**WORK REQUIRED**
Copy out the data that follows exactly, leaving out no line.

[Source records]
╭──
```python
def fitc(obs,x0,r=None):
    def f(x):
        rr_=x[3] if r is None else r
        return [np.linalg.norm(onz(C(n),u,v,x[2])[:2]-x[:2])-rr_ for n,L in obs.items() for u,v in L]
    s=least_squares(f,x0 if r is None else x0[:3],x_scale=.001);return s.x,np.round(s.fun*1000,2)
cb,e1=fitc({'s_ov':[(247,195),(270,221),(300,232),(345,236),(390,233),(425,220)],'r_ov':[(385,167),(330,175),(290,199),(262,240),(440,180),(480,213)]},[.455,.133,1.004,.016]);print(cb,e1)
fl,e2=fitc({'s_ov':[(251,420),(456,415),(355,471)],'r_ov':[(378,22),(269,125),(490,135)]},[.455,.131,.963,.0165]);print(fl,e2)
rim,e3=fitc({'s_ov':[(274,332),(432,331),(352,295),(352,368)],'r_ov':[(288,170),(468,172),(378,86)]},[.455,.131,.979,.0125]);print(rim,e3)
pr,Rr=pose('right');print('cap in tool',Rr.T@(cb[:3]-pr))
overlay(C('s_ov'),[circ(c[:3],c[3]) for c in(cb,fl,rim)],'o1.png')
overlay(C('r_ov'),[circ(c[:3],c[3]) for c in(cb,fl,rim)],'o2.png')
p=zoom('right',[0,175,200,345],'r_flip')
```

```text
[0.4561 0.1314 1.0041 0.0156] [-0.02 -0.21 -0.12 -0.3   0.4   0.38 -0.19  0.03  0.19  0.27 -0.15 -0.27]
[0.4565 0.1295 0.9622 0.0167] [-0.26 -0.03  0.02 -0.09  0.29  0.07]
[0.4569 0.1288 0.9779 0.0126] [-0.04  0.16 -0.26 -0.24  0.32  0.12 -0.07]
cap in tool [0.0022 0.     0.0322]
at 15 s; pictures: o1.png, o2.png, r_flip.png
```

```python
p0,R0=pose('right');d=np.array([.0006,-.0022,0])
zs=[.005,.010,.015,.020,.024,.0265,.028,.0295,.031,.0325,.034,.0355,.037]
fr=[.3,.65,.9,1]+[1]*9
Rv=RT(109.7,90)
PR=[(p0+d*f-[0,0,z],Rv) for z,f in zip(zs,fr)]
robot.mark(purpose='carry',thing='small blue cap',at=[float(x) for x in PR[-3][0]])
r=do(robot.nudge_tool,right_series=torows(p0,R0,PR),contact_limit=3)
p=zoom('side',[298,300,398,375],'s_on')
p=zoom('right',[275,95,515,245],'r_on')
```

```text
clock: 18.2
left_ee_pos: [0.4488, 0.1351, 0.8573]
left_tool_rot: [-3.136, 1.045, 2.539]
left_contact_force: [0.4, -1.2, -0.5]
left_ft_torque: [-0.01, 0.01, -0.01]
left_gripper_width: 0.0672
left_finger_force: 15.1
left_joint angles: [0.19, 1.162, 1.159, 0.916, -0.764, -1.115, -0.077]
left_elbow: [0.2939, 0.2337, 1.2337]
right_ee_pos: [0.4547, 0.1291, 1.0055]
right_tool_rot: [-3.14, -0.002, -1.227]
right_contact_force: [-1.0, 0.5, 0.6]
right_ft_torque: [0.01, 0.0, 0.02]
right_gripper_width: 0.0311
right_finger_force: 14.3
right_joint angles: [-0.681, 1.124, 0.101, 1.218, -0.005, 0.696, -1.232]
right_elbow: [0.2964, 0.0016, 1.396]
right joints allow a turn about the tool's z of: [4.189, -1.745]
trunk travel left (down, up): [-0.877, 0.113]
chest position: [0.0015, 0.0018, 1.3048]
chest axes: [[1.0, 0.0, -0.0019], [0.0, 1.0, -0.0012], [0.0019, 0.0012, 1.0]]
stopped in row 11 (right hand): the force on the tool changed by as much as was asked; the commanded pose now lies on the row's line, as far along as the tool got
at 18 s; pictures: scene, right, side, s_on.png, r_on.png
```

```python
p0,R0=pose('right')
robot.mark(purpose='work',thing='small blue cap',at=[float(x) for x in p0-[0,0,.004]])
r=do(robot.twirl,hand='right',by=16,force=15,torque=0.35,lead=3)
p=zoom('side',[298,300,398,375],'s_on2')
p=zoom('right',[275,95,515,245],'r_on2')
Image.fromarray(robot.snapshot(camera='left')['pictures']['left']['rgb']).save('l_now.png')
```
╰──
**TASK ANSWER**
```python
def fitc(obs,x0,r=None):
    def f(x):
        rr_=x[3] if r is None else r
        return [np.linalg.norm(onz(C(n),u,v,x[2])[:2]-x[:2])-rr_ for n,L in obs.items() for u,v in L]
    s=least_squares(f,x0 if r is None else x0[:3],x_scale=.001);return s.x,np.round(s.fun*1000,2)
cb,e1=fitc({'s_ov':[(247,195),(270,221),(300,232),(345,236),(390,233),(425,220)],'r_ov':[(385,167),(330,175),(290,199),(262,240),(440,180),(480,213)]},[.455,.133,1.004,.016]);print(cb,e1)
fl,e2=fitc({'s_ov':[(251,420),(456,415),(355,471)],'r_ov':[(378,22),(269,125),(490,135)]},[.455,.131,.963,.0165]);print(fl,e2)
rim,e3=fitc({'s_ov':[(274,332),(432,331),(352,295),(352,368)],'r_ov':[(288,170),(468,172),(378,86)]},[.455,.131,.979,.0125]);print(rim,e3)
pr,Rr=pose('right');print('cap in tool',Rr.T@(cb[:3]-pr))
overlay(C('s_ov'),[circ(c[:3],c[3]) for c in(cb,fl,rim)],'o1.png')
overlay(C('r_ov'),[circ(c[:3],c[3]) for c in(cb,fl,rim)],'o2.png')
p=zoom('right',[0,175,200,345],'r_flip')
```

```text
[0.4561 0.1314 1.0041 0.0156] [-0.02 -0.21 -0.12 -0.3   0.4   0.38 -0.19  0.03  0.19  0.27 -0.15 -0.27]
[0.4565 0.1295 0.9622 0.0167] [-0.26 -0.03  0.02 -0.09  0.29  0.07]
[0.4569 0.1288 0.9779 0.0126] [-0.04  0.16 -0.26 -0.24  0.32  0.12 -0.07]
cap in tool [0.0022 0.     0.0322]
at 15 s; pictures: o1.png, o2.png, r_flip.png
```

```python
p0,R0=pose('right');d=np.array([.0006,-.0022,0])
zs=[.005,.010,.015,.020,.024,.0265,.028,.0295,.031,.0325,.034,.0355,.037]
fr=[.3,.65,.9,1]+[1]*9
Rv=RT(109.7,90)
PR=[(p0+d*f-[0,0,z],Rv) for z,f in zip(zs,fr)]
robot.mark(purpose='carry',thing='small blue cap',at=[float(x) for x in PR[-3][0]])
r=do(robot.nudge_tool,right_series=torows(p0,R0,PR),contact_limit=3)
p=zoom('side',[298,300,398,375],'s_on')
p=zoom('right',[275,95,515,245],'r_on')
```

```text
clock: 18.2
left_ee_pos: [0.4488, 0.1351, 0.8573]
left_tool_rot: [-3.136, 1.045, 2.539]
left_contact_force: [0.4, -1.2, -0.5]
left_ft_torque: [-0.01, 0.01, -0.01]
left_gripper_width: 0.0672
left_finger_force: 15.1
left_joint angles: [0.19, 1.162, 1.159, 0.916, -0.764, -1.115, -0.077]
left_elbow: [0.2939, 0.2337, 1.2337]
right_ee_pos: [0.4547, 0.1291, 1.0055]
right_tool_rot: [-3.14, -0.002, -1.227]
right_contact_force: [-1.0, 0.5, 0.6]
right_ft_torque: [0.01, 0.0, 0.02]
right_gripper_width: 0.0311
right_finger_force: 14.3
right_joint angles: [-0.681, 1.124, 0.101, 1.218, -0.005, 0.696, -1.232]
right_elbow: [0.2964, 0.0016, 1.396]
right joints allow a turn about the tool's z of: [4.189, -1.745]
trunk travel left (down, up): [-0.877, 0.113]
chest position: [0.0015, 0.0018, 1.3048]
chest axes: [[1.0, 0.0, -0.0019], [0.0, 1.0, -0.0012], [0.0019, 0.0012, 1.0]]
stopped in row 11 (right hand): the force on the tool changed by as much as was asked; the commanded pose now lies on the row's line, as far along as the tool got
at 18 s; pictures: scene, right, side, s_on.png, r_on.png
```

```python
p0,R0=pose('right')
robot.mark(purpose='work',thing='small blue cap',at=[float(x) for x in p0-[0,0,.004]])
r=do(robot.twirl,hand='right',by=16,force=15,torque=0.35,lead=3)
p=zoom('side',[298,300,398,375],'s_on2')
p=zoom('right',[275,95,515,245],'r_on2')
Image.fromarray(robot.snapshot(camera='left')['pictures']['left']['rgb']).save('l_now.png')
```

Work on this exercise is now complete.